La “limosna” de los famosos: el “regalo” de un sistema despiadado

Cuando la estrella de cine George Clooney se casó con la abogada especialista en derechos humanos y símbolo de la moda Amal Alamuddin en Venecia en 2014, la página web Entertainment Tonight declaró: “La caridad ha sido la verdadera ganadora de esta celebración nupcial multimillonaria”.

La razón de este triunfo venía de ciertas fotos de boda que se habían destinado, tal y como puedes suponer, a la “caridad”, el pasatiempo favorito de los famosos que con tanta frecuencia la convierten en puntos autopublicitarios y en reputación de corte heroico-mesiánico, eso por no hablar de las exenciones fiscales.
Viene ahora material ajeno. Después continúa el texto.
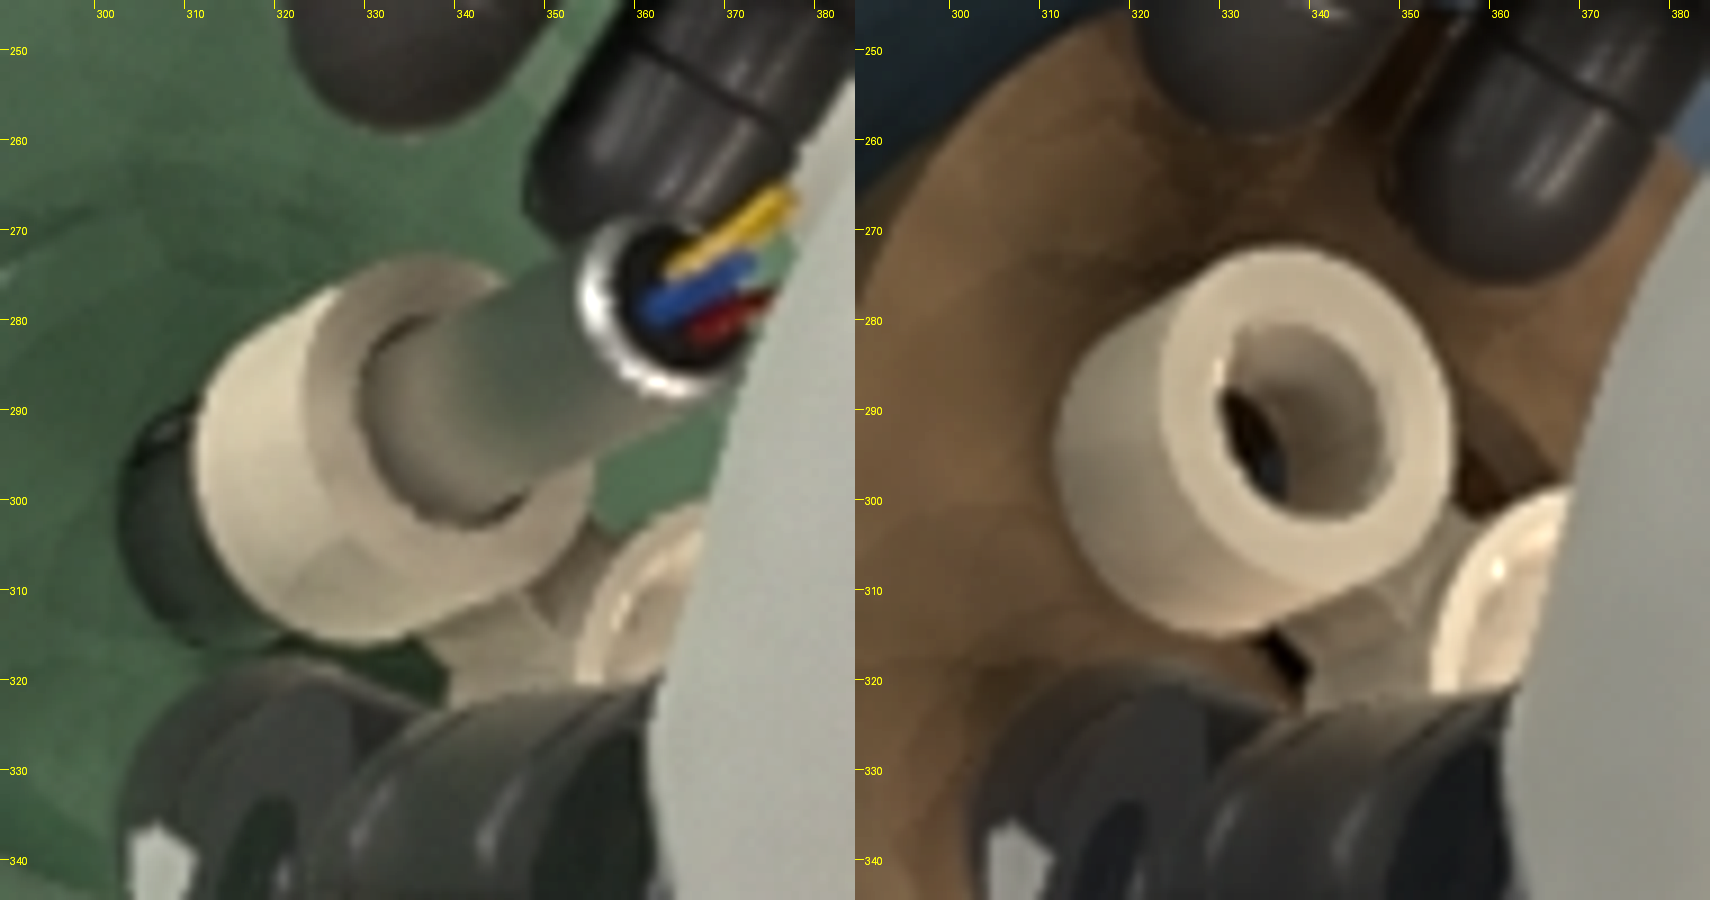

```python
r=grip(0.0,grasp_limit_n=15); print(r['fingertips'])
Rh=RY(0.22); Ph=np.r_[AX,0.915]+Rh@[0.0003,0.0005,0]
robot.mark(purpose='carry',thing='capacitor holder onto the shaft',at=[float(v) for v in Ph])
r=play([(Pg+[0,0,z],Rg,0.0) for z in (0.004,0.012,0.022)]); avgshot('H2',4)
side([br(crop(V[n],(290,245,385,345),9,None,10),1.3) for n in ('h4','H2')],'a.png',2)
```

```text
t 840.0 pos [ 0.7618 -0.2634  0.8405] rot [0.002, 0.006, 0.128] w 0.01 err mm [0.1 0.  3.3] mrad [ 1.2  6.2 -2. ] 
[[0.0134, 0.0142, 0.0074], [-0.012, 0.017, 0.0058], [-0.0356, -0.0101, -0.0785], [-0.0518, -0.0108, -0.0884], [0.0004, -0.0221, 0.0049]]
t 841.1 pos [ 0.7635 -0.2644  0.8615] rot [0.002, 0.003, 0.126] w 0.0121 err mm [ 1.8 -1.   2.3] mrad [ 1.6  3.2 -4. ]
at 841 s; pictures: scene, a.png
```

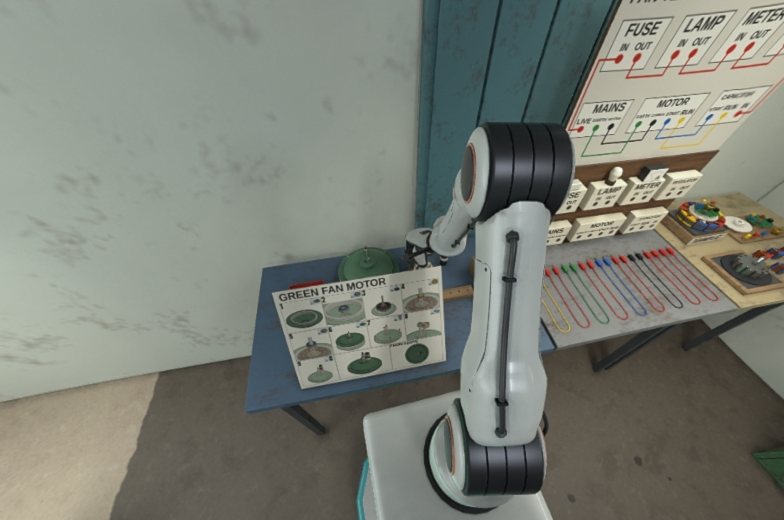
Los que no somos famosos hemos estado tan condicionados a percibir la caridad como algo indefectiblemente beneficioso (en lugar de verlo como una mercantilización y como una forma de explotación del falso altruismo) que no parecemos darnos cuenta de la irrealidad del mundo autocomplaciente de la filantropía de los famosos.

Para muestra un botón: los informes que explican que ONE, la fundación contra la pobreza de la estrella de la música Bono, destinaba en 2008 un exiguo 1,2 por ciento de los fondos recaudados a las personas a las que supuestamente ayudaba. Esos informes no hicieron nada para evitar la representación de aquel hombre como una especie de mesías de África.